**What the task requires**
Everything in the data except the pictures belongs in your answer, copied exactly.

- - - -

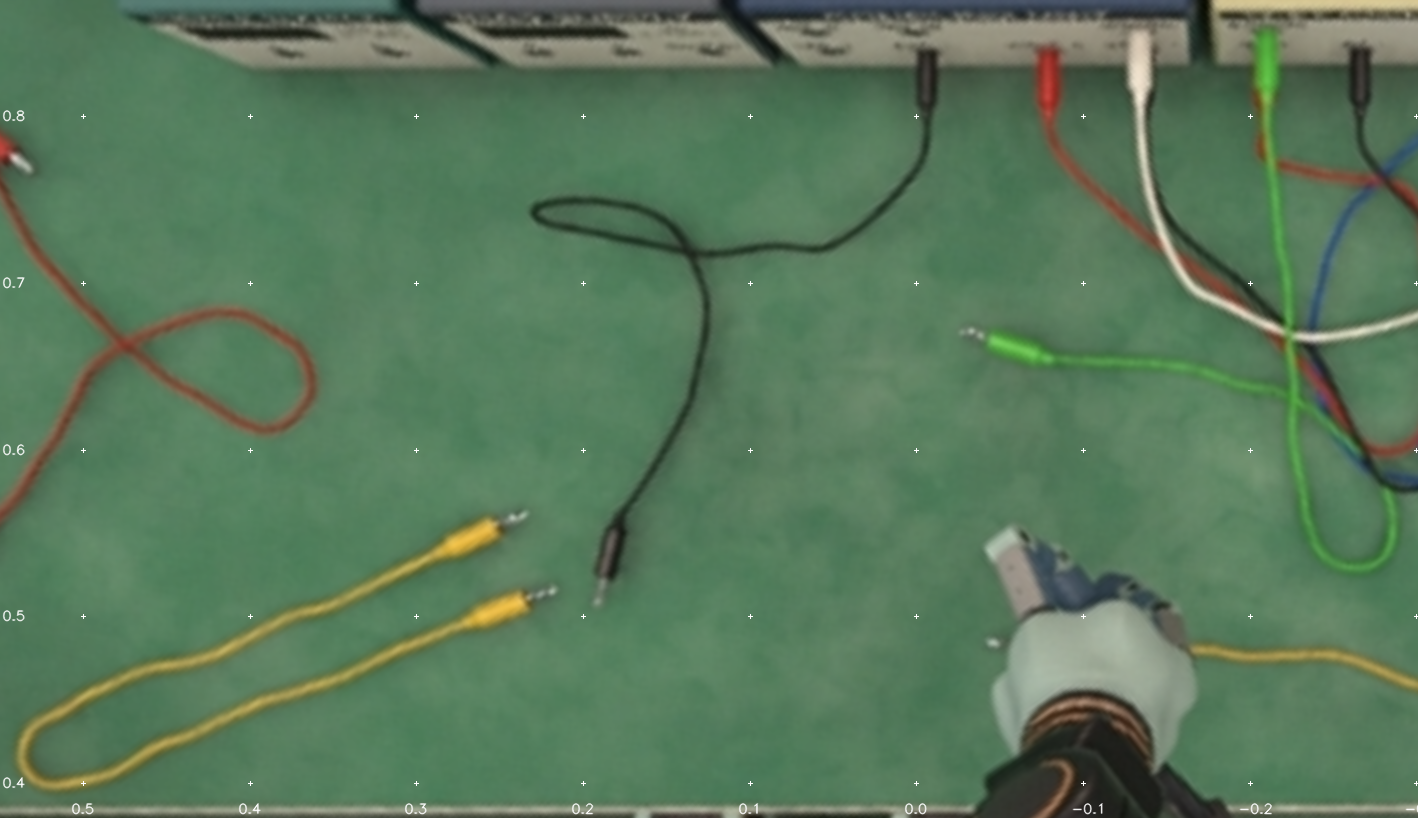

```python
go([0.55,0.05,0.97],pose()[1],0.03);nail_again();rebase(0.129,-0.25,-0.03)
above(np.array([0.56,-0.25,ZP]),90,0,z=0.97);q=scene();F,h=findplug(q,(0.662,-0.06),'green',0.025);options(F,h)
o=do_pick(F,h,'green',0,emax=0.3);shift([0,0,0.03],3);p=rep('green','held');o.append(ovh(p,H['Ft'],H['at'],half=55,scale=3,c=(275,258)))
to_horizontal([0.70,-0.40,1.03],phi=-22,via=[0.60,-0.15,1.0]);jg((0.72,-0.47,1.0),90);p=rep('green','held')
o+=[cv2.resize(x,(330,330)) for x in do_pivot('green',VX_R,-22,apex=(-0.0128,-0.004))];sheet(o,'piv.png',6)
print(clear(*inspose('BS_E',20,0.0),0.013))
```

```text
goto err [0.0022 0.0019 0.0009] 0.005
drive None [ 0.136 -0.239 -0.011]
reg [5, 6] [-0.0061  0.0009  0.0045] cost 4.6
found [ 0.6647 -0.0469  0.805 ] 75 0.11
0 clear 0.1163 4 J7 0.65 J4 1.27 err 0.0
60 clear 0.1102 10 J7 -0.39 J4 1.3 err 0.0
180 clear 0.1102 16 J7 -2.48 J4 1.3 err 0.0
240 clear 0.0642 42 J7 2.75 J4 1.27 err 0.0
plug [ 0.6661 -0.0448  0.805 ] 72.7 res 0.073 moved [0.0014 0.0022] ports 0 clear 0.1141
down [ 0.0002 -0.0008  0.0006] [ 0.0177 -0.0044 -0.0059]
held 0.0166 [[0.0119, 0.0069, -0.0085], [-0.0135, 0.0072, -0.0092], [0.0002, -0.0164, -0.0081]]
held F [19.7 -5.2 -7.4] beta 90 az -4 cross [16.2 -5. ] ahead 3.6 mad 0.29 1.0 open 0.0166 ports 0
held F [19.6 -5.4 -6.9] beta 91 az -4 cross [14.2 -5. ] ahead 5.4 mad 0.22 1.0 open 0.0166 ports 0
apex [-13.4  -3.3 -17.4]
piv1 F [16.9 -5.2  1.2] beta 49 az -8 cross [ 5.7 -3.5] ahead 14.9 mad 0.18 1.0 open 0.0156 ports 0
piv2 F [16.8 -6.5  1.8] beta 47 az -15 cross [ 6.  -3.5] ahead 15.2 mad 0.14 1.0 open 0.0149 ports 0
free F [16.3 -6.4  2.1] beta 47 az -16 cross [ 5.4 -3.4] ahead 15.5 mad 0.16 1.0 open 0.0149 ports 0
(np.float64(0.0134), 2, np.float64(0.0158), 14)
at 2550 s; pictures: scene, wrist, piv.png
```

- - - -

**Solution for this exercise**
```python
go([0.55,0.05,0.97],pose()[1],0.03);nail_again();rebase(0.129,-0.25,-0.03)
above(np.array([0.56,-0.25,ZP]),90,0,z=0.97);q=scene();F,h=findplug(q,(0.662,-0.06),'green',0.025);options(F,h)
o=do_pick(F,h,'green',0,emax=0.3);shift([0,0,0.03],3);p=rep('green','held');o.append(ovh(p,H['Ft'],H['at'],half=55,scale=3,c=(275,258)))
to_horizontal([0.70,-0.40,1.03],phi=-22,via=[0.60,-0.15,1.0]);jg((0.72,-0.47,1.0),90);p=rep('green','held')
o+=[cv2.resize(x,(330,330)) for x in do_pivot('green',VX_R,-22,apex=(-0.0128,-0.004))];sheet(o,'piv.png',6)
print(clear(*inspose('BS_E',20,0.0),0.013))
```

```text
goto err [0.0022 0.0019 0.0009] 0.005
drive None [ 0.136 -0.239 -0.011]
reg [5, 6] [-0.0061  0.0009  0.0045] cost 4.6
found [ 0.6647 -0.0469  0.805 ] 75 0.11
0 clear 0.1163 4 J7 0.65 J4 1.27 err 0.0
60 clear 0.1102 10 J7 -0.39 J4 1.3 err 0.0
180 clear 0.1102 16 J7 -2.48 J4 1.3 err 0.0
240 clear 0.0642 42 J7 2.75 J4 1.27 err 0.0
plug [ 0.6661 -0.0448  0.805 ] 72.7 res 0.073 moved [0.0014 0.0022] ports 0 clear 0.1141
down [ 0.0002 -0.0008  0.0006] [ 0.0177 -0.0044 -0.0059]
held 0.0166 [[0.0119, 0.0069, -0.0085], [-0.0135, 0.0072, -0.0092], [0.0002, -0.0164, -0.0081]]
held F [19.7 -5.2 -7.4] beta 90 az -4 cross [16.2 -5. ] ahead 3.6 mad 0.29 1.0 open 0.0166 ports 0
held F [19.6 -5.4 -6.9] beta 91 az -4 cross [14.2 -5. ] ahead 5.4 mad 0.22 1.0 open 0.0166 ports 0
apex [-13.4  -3.3 -17.4]
piv1 F [16.9 -5.2  1.2] beta 49 az -8 cross [ 5.7 -3.5] ahead 14.9 mad 0.18 1.0 open 0.0156 ports 0
piv2 F [16.8 -6.5  1.8] beta 47 az -15 cross [ 6.  -3.5] ahead 15.2 mad 0.14 1.0 open 0.0149 ports 0
free F [16.3 -6.4  2.1] beta 47 az -16 cross [ 5.4 -3.4] ahead 15.5 mad 0.16 1.0 open 0.0149 ports 0
(np.float64(0.0134), 2, np.float64(0.0158), 14)
at 2550 s; pictures: scene, wrist, piv.png
```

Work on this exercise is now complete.